In the darkened bedroom, Alex carefully slid between the sheets without awakening Lisa, the glowing clock radio now showing 3:41. Sleep would most likely be impossible now, yet he rolled onto his left side to begin his relaxation exercises, hoping to be surprised in the morning by the alarm. He thought about his life, about how differently he lived from the patient just operated on: an unidentified African American male, perhaps mid-twenties, literally pushed out of a moving car in the Emergency Room parking lot, the only witness to the drop too confused and shocked to note even the make of the car, much less who drove or anything else of importance to the police. The kid, of course, had been stripped of all identification. Might be gang related and likely was drug related. No one knew any particulars, not that that information was medically relevant.
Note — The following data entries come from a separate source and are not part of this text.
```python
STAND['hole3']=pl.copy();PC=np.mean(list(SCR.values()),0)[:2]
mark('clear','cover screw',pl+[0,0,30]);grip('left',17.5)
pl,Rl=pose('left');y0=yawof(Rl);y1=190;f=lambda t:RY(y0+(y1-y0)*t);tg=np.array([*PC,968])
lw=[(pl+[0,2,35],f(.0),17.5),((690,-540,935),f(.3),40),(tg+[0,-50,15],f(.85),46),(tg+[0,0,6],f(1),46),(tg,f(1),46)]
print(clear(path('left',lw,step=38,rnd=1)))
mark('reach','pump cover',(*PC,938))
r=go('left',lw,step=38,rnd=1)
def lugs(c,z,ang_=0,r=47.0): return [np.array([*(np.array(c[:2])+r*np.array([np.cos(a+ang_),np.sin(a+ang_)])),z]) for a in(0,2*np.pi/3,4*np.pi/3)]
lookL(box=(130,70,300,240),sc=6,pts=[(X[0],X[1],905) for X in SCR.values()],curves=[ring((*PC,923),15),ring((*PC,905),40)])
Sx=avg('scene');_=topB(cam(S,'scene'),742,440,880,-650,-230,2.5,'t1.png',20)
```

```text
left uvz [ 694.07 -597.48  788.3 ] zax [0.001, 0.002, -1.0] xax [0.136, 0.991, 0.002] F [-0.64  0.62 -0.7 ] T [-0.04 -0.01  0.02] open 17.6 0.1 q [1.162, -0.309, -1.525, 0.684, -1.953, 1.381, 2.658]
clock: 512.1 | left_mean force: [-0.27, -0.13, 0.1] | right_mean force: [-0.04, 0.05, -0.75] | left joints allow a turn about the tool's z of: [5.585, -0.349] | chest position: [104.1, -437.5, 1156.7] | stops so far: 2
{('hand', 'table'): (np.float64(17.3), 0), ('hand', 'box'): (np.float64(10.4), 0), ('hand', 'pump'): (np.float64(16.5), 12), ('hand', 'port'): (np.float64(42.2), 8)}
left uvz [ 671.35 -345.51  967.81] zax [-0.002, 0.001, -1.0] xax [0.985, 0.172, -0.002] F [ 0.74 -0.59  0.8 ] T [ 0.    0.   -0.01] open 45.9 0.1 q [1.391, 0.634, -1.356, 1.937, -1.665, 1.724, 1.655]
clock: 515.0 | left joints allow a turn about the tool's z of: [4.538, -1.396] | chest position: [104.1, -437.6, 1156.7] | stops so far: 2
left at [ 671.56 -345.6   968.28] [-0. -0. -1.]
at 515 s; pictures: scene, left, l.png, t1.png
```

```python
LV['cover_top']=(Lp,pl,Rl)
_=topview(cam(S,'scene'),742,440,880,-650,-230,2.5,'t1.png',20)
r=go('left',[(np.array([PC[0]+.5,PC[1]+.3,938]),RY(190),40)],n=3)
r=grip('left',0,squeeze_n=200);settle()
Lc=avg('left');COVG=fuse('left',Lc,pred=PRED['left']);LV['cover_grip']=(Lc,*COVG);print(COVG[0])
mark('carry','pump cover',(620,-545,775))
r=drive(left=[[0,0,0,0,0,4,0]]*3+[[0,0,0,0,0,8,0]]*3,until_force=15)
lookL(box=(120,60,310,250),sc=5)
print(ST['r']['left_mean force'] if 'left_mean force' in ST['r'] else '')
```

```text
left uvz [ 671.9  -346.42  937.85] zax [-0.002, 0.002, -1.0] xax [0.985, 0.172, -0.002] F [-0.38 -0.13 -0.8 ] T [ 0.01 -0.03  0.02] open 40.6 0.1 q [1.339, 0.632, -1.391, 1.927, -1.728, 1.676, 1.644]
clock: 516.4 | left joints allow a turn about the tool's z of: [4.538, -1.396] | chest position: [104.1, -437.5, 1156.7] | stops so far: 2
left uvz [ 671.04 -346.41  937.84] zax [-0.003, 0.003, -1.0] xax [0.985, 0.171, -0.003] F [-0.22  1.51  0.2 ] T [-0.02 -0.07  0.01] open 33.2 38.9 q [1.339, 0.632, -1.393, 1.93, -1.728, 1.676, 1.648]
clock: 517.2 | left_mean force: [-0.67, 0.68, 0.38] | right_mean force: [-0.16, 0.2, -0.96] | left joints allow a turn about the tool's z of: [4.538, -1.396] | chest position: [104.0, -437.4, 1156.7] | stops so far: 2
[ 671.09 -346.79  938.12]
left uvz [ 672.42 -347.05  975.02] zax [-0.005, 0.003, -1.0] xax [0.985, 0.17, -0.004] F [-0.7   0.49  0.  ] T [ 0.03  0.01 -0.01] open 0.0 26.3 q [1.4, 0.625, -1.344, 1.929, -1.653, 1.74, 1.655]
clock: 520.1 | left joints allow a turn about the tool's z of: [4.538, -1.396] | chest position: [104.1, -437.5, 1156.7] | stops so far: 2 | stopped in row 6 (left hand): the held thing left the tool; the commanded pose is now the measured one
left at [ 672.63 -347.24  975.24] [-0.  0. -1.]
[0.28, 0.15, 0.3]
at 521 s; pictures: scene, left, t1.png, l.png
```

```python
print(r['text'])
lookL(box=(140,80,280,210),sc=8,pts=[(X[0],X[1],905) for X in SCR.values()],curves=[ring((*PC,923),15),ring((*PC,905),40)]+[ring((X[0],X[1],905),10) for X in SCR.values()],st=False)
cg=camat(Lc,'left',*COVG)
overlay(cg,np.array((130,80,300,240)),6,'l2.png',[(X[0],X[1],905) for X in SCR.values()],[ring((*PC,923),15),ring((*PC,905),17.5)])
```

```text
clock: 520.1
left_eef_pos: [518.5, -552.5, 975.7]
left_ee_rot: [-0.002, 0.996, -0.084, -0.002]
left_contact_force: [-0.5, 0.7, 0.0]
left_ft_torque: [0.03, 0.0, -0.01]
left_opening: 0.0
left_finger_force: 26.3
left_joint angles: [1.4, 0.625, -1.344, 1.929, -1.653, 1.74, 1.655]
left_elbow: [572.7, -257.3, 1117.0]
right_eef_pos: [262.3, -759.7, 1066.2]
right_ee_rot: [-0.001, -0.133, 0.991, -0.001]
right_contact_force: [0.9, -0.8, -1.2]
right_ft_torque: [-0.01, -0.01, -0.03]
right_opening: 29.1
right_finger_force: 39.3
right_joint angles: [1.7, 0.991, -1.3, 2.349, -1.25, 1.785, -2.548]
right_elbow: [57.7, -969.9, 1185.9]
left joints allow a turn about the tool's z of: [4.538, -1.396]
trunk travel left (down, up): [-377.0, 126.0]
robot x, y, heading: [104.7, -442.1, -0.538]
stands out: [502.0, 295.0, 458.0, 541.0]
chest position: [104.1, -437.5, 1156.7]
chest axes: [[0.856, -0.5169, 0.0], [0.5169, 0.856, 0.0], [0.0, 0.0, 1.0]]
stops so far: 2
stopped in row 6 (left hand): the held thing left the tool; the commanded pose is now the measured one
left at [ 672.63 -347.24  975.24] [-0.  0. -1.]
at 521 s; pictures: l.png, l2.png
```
But the thing was, the patient’s history was important because victims of street crimes typically were at higher risk for AIDS and hepatitis, two diseases readily transmitted to a surgeon from an accidental needle stick, especially during a rushed emergency surgery. Alex thought back to Robert Sands, the pediatric neurosurgeon who had been forced into early retirement for exactly this reason. And guess what? In spite of these increased risks, the clinic was likely to receive no reimbursement for this surgery. Or cases like it. The gangbangers and petty criminals, usual patients in the trauma center, didn’t carry Blue Cross cards. Although he didn’t enter medical school with the goal of making money, he did believe he should be compensated for his services.

Tossing and turning, he watched the glowing digits increment minute by minute. At 4:45, still unable to sleep, he slipped silently into the bathroom and shut the door to begin preparing for another day, another month, another 5:30 clinic business meeting. Thank God he had clinic instead of surgery that day.